Charles Ellicott Commentary Exodus 15:25

Charles Ellicott Commentary

Exodus 15:25

1819–1905
Anglican
Charles Ellicott
Charles Ellicott

Charles Ellicott Commentary

Exodus 15:25

1819–1905
Anglican
SCRIPTURE

"An he cried unto Jehovah; And Jehovah showed him a tree, and he cast it into the waters, and the waters were made sweet. There he made for them a statute and an ordinance, and there he proved them;" — Exodus 15:25 (ASV)

The Lord showed him a tree. —There are trees that have the power of sweetening bitter water, but none of them is currently found in the Sinaitic peninsula, and the Arabs are not currently acquainted with any means of making the bitter waters of Howarah and the neighbouring springs palatable. Perhaps in ancient times there were forms of vegetable life in the peninsula that do not now exist there.
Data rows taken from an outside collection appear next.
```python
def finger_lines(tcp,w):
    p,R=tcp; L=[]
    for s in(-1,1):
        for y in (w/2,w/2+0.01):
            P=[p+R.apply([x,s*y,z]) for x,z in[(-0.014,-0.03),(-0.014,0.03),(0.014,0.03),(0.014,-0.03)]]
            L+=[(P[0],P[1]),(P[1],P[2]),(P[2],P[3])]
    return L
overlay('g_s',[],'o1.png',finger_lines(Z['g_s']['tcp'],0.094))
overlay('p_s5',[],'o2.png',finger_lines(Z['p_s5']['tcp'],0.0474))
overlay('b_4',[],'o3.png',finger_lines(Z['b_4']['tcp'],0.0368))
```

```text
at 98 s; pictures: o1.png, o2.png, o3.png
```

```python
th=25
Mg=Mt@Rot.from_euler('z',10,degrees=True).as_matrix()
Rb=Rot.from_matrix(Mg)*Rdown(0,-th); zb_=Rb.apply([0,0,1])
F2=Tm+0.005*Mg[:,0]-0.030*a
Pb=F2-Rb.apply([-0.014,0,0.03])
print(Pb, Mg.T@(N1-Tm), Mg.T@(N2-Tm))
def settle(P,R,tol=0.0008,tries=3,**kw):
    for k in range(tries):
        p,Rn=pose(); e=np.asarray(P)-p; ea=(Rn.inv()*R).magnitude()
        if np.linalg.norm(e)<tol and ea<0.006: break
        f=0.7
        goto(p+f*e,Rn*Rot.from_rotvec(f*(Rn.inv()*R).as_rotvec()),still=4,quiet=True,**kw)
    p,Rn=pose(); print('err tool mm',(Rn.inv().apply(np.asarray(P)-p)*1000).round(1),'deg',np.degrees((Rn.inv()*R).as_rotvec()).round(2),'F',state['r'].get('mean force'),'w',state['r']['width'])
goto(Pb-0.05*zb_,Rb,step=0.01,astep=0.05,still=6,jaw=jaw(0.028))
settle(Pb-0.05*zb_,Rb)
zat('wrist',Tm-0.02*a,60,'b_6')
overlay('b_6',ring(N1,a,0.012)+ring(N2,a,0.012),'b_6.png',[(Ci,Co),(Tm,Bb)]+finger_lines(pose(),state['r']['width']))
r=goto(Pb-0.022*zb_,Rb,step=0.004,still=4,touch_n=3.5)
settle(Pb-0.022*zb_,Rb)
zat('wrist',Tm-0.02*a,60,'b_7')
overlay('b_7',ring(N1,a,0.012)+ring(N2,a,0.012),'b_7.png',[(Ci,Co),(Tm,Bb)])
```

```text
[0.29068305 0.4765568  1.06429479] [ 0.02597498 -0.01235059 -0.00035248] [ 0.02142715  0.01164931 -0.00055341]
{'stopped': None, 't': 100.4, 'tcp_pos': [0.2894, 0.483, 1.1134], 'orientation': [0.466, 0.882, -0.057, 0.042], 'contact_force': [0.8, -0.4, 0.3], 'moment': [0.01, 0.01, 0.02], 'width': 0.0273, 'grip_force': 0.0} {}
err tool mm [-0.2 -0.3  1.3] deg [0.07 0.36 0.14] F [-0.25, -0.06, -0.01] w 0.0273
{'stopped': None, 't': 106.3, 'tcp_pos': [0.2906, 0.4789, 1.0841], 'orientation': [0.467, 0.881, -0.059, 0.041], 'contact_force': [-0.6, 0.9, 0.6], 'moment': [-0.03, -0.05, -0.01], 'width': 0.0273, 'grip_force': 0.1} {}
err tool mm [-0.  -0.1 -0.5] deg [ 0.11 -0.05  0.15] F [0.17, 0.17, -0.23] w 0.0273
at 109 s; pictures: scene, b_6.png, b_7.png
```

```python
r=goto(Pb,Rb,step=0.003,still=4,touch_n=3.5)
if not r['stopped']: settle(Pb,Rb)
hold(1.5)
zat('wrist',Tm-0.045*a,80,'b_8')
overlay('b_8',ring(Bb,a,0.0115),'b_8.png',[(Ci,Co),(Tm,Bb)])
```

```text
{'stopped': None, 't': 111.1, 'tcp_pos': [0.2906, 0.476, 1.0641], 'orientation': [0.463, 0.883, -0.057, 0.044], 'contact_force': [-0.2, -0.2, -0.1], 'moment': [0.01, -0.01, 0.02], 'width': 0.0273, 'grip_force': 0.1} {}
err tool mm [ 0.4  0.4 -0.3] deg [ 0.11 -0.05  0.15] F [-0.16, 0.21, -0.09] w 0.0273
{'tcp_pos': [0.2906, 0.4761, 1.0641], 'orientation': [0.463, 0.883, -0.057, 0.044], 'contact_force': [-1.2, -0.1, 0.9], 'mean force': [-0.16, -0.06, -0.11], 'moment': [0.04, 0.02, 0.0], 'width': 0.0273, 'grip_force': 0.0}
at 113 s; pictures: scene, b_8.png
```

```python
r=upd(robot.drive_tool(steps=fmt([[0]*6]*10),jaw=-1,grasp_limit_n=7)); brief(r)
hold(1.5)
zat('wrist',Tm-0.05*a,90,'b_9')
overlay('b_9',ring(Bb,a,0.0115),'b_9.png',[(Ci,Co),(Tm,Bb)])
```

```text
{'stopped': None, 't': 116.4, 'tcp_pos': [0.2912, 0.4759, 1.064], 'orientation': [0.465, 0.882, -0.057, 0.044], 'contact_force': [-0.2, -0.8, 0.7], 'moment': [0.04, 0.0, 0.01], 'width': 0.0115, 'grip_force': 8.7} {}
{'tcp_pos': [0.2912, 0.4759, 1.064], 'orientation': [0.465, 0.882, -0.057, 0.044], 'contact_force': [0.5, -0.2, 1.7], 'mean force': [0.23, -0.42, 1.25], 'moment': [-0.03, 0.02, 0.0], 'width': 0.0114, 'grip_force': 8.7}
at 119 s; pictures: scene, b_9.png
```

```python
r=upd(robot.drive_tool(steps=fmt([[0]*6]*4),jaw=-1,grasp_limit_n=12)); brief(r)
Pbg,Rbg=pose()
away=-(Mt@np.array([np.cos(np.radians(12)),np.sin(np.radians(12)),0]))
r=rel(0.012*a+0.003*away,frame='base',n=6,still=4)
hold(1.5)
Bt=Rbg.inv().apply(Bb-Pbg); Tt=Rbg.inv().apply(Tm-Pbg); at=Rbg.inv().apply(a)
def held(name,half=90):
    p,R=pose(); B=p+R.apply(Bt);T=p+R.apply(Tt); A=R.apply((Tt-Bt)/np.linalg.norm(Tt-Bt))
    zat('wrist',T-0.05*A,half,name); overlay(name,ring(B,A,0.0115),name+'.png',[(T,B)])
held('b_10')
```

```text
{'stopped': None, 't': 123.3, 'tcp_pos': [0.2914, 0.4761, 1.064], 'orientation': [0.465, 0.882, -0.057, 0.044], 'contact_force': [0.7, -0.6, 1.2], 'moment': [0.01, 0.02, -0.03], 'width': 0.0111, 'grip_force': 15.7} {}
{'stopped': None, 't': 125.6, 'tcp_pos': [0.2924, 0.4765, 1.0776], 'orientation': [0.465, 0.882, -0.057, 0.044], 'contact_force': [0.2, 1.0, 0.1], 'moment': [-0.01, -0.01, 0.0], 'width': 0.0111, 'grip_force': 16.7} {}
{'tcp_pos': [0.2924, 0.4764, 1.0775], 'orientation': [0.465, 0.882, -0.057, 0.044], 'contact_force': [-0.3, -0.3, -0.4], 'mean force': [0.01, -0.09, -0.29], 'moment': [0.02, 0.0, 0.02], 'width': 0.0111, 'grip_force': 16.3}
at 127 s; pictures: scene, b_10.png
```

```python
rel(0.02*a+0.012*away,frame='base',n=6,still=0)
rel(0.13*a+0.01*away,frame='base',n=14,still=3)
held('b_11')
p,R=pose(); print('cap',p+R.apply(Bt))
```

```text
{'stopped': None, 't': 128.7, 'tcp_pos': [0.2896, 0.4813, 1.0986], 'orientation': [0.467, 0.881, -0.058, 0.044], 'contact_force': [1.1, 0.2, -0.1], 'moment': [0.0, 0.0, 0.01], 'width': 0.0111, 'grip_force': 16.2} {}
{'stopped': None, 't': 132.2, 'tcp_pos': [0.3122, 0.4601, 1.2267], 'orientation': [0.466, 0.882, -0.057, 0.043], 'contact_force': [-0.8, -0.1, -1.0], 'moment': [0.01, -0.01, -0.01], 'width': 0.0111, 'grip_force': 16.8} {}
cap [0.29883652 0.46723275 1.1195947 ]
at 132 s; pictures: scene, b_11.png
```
Moses would scarcely have been “shown a tree” unless the tree had some virtue of its own; but, on the other hand, the tree alone is scarcely to be credited with the entire effect.

As in so many other instances, God seems to have made use of nature, as far as nature could go, and then to have superadded His own omnipotent energy in order to produce the required effect. (Compare our blessed Lord’s method in working His miracles.)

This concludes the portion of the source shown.